Cidades
A cidade
tem uma belíssima luz sobre as colinas.
Tem ruas estreitas e íngremes, avenidas largas, terreiros grandes.
Tem jardins verdes e parques floridos. Um castelo ali ao cimo e palácios dispersos.
Tem varandas forjadas com ferro e sardinheiras, telhados com clarabóias, frontarias com azulejos bonitos.
Tem casas, muitas casas, algumas degradadas, muitas muitas vazias.
E alguns de nós a viver em barracas
Tem coisas boas e más. É complicada.
A cidade
tem o toque dos sinos e o canto dos pássaros, o riso das crianças e as gargalhadas novas.
Tem buzinadelas, chiar de travões, gritos de dor, estouros de choques mortais.
Tem coisas boas e más. É complicada.
A cidade
tem frutos saborosos, hortaliças viçosas à venda na rua do bairro, na loja da esquina.

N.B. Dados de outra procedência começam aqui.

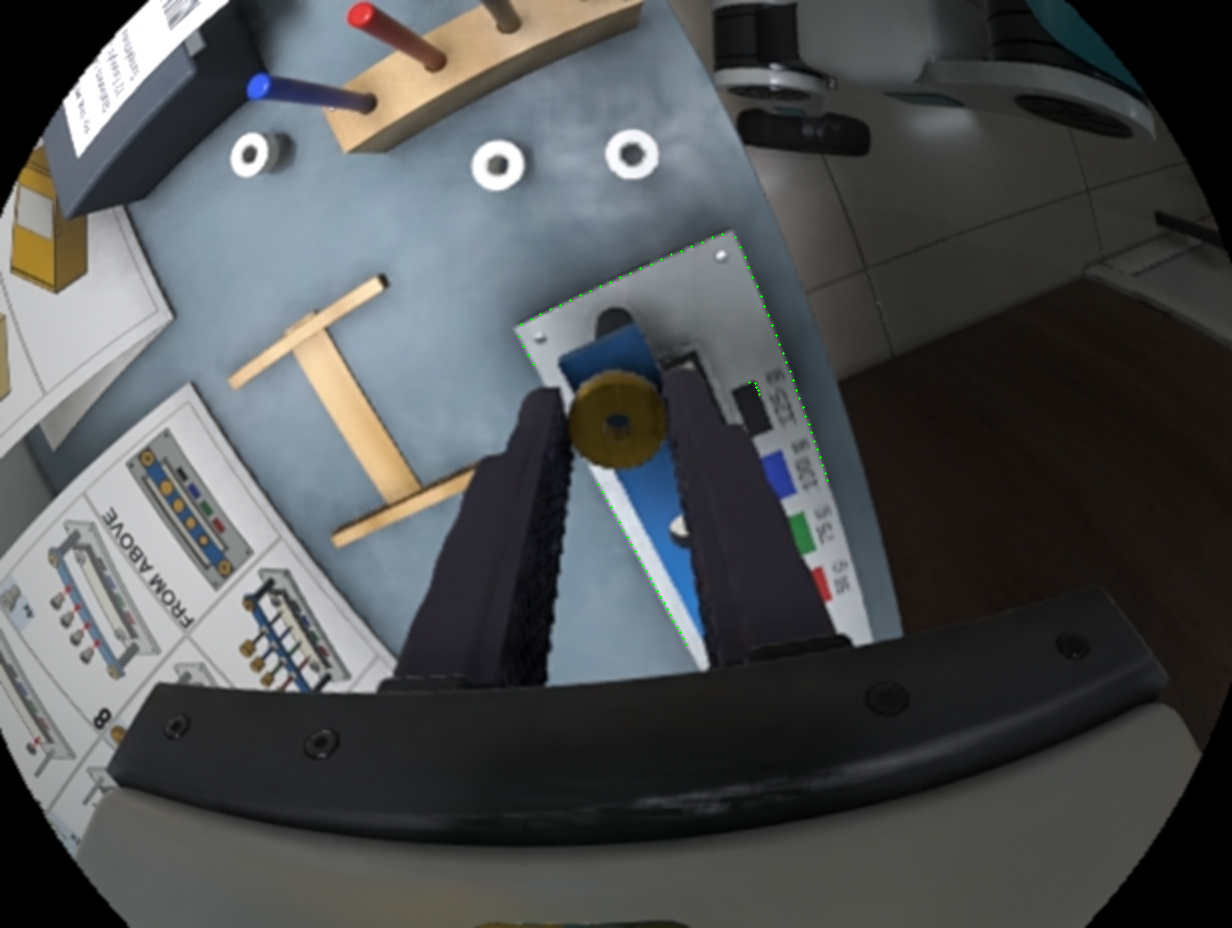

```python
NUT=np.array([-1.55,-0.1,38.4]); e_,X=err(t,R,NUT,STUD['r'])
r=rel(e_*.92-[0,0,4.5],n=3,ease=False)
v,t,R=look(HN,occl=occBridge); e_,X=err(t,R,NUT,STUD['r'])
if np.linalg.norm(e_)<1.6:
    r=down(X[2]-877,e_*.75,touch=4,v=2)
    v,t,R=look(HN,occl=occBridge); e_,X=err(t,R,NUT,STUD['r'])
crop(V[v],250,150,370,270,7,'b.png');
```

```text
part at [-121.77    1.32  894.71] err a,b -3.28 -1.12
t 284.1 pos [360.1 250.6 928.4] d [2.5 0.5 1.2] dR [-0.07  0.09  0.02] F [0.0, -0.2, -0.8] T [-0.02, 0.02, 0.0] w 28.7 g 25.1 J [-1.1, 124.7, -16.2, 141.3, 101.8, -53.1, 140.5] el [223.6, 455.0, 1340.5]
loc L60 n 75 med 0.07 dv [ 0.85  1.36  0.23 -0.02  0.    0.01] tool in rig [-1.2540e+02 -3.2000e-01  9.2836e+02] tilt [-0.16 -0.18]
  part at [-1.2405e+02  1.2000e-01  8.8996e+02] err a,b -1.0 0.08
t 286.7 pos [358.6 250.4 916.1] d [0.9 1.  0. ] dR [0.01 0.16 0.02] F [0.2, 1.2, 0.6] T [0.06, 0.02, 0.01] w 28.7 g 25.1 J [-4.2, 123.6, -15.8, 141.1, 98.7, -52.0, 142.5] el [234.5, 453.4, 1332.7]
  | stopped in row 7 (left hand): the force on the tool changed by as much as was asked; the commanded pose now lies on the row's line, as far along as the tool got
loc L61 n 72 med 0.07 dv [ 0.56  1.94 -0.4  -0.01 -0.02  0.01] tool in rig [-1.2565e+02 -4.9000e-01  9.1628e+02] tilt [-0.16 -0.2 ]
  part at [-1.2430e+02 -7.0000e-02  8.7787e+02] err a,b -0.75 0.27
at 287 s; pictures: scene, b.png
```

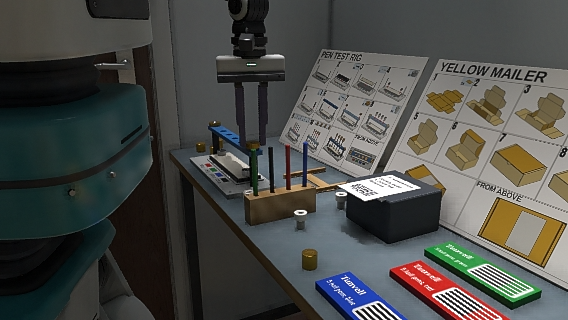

Tem fontes que jorram água tratada e chafarizes simpáticos que tratam as sedes.
Mas na minha casa ainda não há canos nem torneiras.
Tem coisas boas e más. É complicada.
A cidade
tem perfumes de terra molhada e de castanha assada misturados no ar.
Tem os gases dos escapes a entranharem-se nas narinas e, na beira do rio, um cheiro a esgoto igual ao que às vezes inunda a minha sala de aula no barracão de madeira.
Tem coisas boas e más. É complicada.
A cidade
tem calor e frio raramente excessivo.
Tem brisas meigas e, às vezes, ventos bravios que despenteiam, empurram e levantam as saias.
Tem chuvas brincalhonas que gostamos de apanhar na cara, no cabelo, nas mãos a caminho da escola.
Às vezes tem aguaceiros tão fortes que tranformam a minha rua em lama e fazem sair um exército organizado de bacias e baldes para impedir a inundação lá em casa.
Tem coisas boas e más. É complicada.
A cidade está longe de nós que vivemos no subúrbio.
Graças ao Centro Nacional de Cultura e a este amável convite do senhor Presidente pudemos visitá-la mais duas vezes. De outro modo a cidade custa-nos uns quantos euros de que raramente dispomos. Assim, vamos contando, a maioria de nós ainda pelos dedos, as vezes que mergulhámos nela.
A cidade é para nós distante e estranha.
Mas a cidade e os seus arredores têm muita gente a andar e a correr, a viver e a pensar. Por isso, um dia vamos pensar tão bem que vamos resolver as coisas más e tornar simples o que parece complicado.
E não vamos mais ser estranhos à cidade.
Há uns anos atrás, uma das minhas turmas participou num programa de visitas à cidade do Centro Nacional de Cultura. Foi depois convidada para uma recepção na Presidência da República que juntaria as turmas das diversas escolas que tinham entrado naquele programa.Tínhamos trabalhado os sentidos e, com os alunos, escrevi este texto que representou a escola. Não representou, afinal, os meus alunos, que esses, tal como eu, foram proibidos pela gestão da escola de ir até Belém, de percorrer mais uma vez a cidade.
Mas não é esse triste episódio criminoso que me interessa esmiuçar agora.
Agora é tempo de eleições para a autarquia de Lisboa e chamo o texto para chamar a atenção para este assunto - a gente nova e a cidade.
É verdade que o preço dos transportes impede os jovens de se apoderarem da cidade. Os meus alunos , que vivem paredes meias com Lisboa, não conhecem a cidade. Sublinhei porque esta é uma realidade ignorada. E, naturalmente, aqueles poucos que têm a sorte de numa parte das férias acompanharem sobretudo as mães aos empregos em Lisboa distinguem-se imediatamente - essa experiência acrescenta-lhes a sabedoria. Ainda hoje no autocarro em que circulei na cidade, pela uma da tarde, viajavam oito passageiros. Nenhum deles jovem. Uma tristeza, um desperdício. Há cidades na Europa onde o transporte é gratuito para os mais novos e isso conduz a um reforço de cidadania, ao alargar das aprendizagens.
É verdade também que, quando crescem, muitos deles vêm trabalhar para Lisboa mas não podem instalar-se na cidade. Os preços proibitivos dos alojamentos obriga-os a manterem-se na casa clandestina do subúrbio, apesar de também já cara. Uma especulação conduz à outra. E ali, por um barraco discretamente construído numas traseiras, feito de tijolos de humidade e mofo, paga-se 300 ou 400 euros de aluguer. Sem recibo, claro. E com a cidade esvaziada.